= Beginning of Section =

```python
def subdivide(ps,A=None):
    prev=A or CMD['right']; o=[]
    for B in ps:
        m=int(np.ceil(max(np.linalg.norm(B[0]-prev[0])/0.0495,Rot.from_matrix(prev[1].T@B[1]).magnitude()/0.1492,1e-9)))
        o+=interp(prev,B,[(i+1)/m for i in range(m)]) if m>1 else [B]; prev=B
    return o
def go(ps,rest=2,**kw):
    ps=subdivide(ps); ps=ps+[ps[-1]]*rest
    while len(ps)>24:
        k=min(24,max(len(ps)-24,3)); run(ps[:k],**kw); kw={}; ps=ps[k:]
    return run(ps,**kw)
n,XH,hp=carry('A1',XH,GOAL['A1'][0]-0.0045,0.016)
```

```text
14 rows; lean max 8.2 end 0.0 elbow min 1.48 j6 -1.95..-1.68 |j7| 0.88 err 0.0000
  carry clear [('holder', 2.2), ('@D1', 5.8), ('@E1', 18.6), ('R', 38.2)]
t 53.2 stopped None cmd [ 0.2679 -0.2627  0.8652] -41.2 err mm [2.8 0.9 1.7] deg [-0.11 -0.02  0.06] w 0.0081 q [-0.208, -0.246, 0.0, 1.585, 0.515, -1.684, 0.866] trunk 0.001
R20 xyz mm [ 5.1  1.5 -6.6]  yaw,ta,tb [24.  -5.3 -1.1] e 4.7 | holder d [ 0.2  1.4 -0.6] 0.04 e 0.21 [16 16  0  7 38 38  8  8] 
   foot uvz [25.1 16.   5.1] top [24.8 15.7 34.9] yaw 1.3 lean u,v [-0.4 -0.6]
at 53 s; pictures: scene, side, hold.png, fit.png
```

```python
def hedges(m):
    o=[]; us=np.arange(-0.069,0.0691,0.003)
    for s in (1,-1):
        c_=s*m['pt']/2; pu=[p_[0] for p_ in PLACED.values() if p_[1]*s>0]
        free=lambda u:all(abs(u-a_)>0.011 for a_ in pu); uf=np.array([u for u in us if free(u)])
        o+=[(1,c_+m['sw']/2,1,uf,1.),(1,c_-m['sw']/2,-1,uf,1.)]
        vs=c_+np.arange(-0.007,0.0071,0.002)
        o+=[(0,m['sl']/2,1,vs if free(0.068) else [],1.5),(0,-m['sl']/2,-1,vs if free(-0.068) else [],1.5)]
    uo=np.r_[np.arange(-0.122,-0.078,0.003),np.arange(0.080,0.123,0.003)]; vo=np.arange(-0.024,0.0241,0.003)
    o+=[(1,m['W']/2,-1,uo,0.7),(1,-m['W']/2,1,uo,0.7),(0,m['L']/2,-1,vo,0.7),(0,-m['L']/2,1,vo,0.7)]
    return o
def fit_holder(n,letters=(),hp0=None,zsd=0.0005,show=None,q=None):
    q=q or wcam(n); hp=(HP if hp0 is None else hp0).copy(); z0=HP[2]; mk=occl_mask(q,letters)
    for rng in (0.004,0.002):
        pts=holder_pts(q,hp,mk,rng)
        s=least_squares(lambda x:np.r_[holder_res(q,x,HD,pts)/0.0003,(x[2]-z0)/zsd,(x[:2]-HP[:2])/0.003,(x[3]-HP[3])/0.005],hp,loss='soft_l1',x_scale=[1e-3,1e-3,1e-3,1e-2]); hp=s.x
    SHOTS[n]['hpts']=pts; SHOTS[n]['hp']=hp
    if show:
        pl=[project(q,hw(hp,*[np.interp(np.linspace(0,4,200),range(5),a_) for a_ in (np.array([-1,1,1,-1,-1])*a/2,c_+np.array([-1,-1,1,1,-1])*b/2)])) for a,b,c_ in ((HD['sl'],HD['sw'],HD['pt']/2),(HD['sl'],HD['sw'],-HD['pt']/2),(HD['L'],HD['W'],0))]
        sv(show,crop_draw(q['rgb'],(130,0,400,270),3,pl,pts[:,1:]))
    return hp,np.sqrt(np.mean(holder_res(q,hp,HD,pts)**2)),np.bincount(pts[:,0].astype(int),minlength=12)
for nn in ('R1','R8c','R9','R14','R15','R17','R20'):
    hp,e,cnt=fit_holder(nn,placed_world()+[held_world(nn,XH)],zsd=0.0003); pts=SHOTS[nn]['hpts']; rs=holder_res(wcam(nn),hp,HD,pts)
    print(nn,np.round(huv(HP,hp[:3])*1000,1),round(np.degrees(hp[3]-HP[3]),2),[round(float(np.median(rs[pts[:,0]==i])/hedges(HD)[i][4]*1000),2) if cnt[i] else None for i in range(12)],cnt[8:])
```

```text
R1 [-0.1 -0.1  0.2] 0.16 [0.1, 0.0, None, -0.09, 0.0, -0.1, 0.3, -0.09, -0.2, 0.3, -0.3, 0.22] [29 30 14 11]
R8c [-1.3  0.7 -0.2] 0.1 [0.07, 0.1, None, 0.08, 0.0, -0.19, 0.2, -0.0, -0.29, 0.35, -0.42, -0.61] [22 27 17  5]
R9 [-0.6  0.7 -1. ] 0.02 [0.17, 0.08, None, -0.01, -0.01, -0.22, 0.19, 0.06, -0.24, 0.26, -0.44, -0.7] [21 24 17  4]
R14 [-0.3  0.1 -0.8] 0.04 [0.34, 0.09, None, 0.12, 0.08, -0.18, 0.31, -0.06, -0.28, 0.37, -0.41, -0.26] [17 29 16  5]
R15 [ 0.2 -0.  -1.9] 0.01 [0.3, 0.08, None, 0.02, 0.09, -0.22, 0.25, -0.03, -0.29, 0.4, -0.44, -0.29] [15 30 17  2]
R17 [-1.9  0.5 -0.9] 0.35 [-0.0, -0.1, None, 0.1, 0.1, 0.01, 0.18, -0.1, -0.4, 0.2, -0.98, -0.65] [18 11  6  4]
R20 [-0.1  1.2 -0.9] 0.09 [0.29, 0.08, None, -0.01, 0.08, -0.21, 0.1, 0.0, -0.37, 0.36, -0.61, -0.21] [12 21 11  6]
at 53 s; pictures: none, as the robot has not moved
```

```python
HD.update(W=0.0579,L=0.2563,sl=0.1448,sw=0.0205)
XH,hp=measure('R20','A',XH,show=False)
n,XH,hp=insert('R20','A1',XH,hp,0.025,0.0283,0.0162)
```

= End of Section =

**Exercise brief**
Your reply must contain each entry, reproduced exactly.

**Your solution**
```python
def subdivide(ps,A=None):
    prev=A or CMD['right']; o=[]
    for B in ps:
        m=int(np.ceil(max(np.linalg.norm(B[0]-prev[0])/0.0495,Rot.from_matrix(prev[1].T@B[1]).magnitude()/0.1492,1e-9)))
        o+=interp(prev,B,[(i+1)/m for i in range(m)]) if m>1 else [B]; prev=B
    return o
def go(ps,rest=2,**kw):
    ps=subdivide(ps); ps=ps+[ps[-1]]*rest
    while len(ps)>24:
        k=min(24,max(len(ps)-24,3)); run(ps[:k],**kw); kw={}; ps=ps[k:]
    return run(ps,**kw)
n,XH,hp=carry('A1',XH,GOAL['A1'][0]-0.0045,0.016)
```

```text
14 rows; lean max 8.2 end 0.0 elbow min 1.48 j6 -1.95..-1.68 |j7| 0.88 err 0.0000
  carry clear [('holder', 2.2), ('@D1', 5.8), ('@E1', 18.6), ('R', 38.2)]
t 53.2 stopped None cmd [ 0.2679 -0.2627  0.8652] -41.2 err mm [2.8 0.9 1.7] deg [-0.11 -0.02  0.06] w 0.0081 q [-0.208, -0.246, 0.0, 1.585, 0.515, -1.684, 0.866] trunk 0.001
R20 xyz mm [ 5.1  1.5 -6.6]  yaw,ta,tb [24.  -5.3 -1.1] e 4.7 | holder d [ 0.2  1.4 -0.6] 0.04 e 0.21 [16 16  0  7 38 38  8  8] 
   foot uvz [25.1 16.   5.1] top [24.8 15.7 34.9] yaw 1.3 lean u,v [-0.4 -0.6]
at 53 s; pictures: scene, side, hold.png, fit.png
```

```python
def hedges(m):
    o=[]; us=np.arange(-0.069,0.0691,0.003)
    for s in (1,-1):
        c_=s*m['pt']/2; pu=[p_[0] for p_ in PLACED.values() if p_[1]*s>0]
        free=lambda u:all(abs(u-a_)>0.011 for a_ in pu); uf=np.array([u for u in us if free(u)])
        o+=[(1,c_+m['sw']/2,1,uf,1.),(1,c_-m['sw']/2,-1,uf,1.)]
        vs=c_+np.arange(-0.007,0.0071,0.002)
        o+=[(0,m['sl']/2,1,vs if free(0.068) else [],1.5),(0,-m['sl']/2,-1,vs if free(-0.068) else [],1.5)]
    uo=np.r_[np.arange(-0.122,-0.078,0.003),np.arange(0.080,0.123,0.003)]; vo=np.arange(-0.024,0.0241,0.003)
    o+=[(1,m['W']/2,-1,uo,0.7),(1,-m['W']/2,1,uo,0.7),(0,m['L']/2,-1,vo,0.7),(0,-m['L']/2,1,vo,0.7)]
    return o
def fit_holder(n,letters=(),hp0=None,zsd=0.0005,show=None,q=None):
    q=q or wcam(n); hp=(HP if hp0 is None else hp0).copy(); z0=HP[2]; mk=occl_mask(q,letters)
    for rng in (0.004,0.002):
        pts=holder_pts(q,hp,mk,rng)
        s=least_squares(lambda x:np.r_[holder_res(q,x,HD,pts)/0.0003,(x[2]-z0)/zsd,(x[:2]-HP[:2])/0.003,(x[3]-HP[3])/0.005],hp,loss='soft_l1',x_scale=[1e-3,1e-3,1e-3,1e-2]); hp=s.x
    SHOTS[n]['hpts']=pts; SHOTS[n]['hp']=hp
    if show:
        pl=[project(q,hw(hp,*[np.interp(np.linspace(0,4,200),range(5),a_) for a_ in (np.array([-1,1,1,-1,-1])*a/2,c_+np.array([-1,-1,1,1,-1])*b/2)])) for a,b,c_ in ((HD['sl'],HD['sw'],HD['pt']/2),(HD['sl'],HD['sw'],-HD['pt']/2),(HD['L'],HD['W'],0))]
        sv(show,crop_draw(q['rgb'],(130,0,400,270),3,pl,pts[:,1:]))
    return hp,np.sqrt(np.mean(holder_res(q,hp,HD,pts)**2)),np.bincount(pts[:,0].astype(int),minlength=12)
for nn in ('R1','R8c','R9','R14','R15','R17','R20'):
    hp,e,cnt=fit_holder(nn,placed_world()+[held_world(nn,XH)],zsd=0.0003); pts=SHOTS[nn]['hpts']; rs=holder_res(wcam(nn),hp,HD,pts)
    print(nn,np.round(huv(HP,hp[:3])*1000,1),round(np.degrees(hp[3]-HP[3]),2),[round(float(np.median(rs[pts[:,0]==i])/hedges(HD)[i][4]*1000),2) if cnt[i] else None for i in range(12)],cnt[8:])
```

```text
R1 [-0.1 -0.1  0.2] 0.16 [0.1, 0.0, None, -0.09, 0.0, -0.1, 0.3, -0.09, -0.2, 0.3, -0.3, 0.22] [29 30 14 11]
R8c [-1.3  0.7 -0.2] 0.1 [0.07, 0.1, None, 0.08, 0.0, -0.19, 0.2, -0.0, -0.29, 0.35, -0.42, -0.61] [22 27 17  5]
R9 [-0.6  0.7 -1. ] 0.02 [0.17, 0.08, None, -0.01, -0.01, -0.22, 0.19, 0.06, -0.24, 0.26, -0.44, -0.7] [21 24 17  4]
R14 [-0.3  0.1 -0.8] 0.04 [0.34, 0.09, None, 0.12, 0.08, -0.18, 0.31, -0.06, -0.28, 0.37, -0.41, -0.26] [17 29 16  5]
R15 [ 0.2 -0.  -1.9] 0.01 [0.3, 0.08, None, 0.02, 0.09, -0.22, 0.25, -0.03, -0.29, 0.4, -0.44, -0.29] [15 30 17  2]
R17 [-1.9  0.5 -0.9] 0.35 [-0.0, -0.1, None, 0.1, 0.1, 0.01, 0.18, -0.1, -0.4, 0.2, -0.98, -0.65] [18 11  6  4]
R20 [-0.1  1.2 -0.9] 0.09 [0.29, 0.08, None, -0.01, 0.08, -0.21, 0.1, 0.0, -0.37, 0.36, -0.61, -0.21] [12 21 11  6]
at 53 s; pictures: none, as the robot has not moved
```

```python
HD.update(W=0.0579,L=0.2563,sl=0.1448,sw=0.0205)
XH,hp=measure('R20','A',XH,show=False)
n,XH,hp=insert('R20','A1',XH,hp,0.025,0.0283,0.0162)
```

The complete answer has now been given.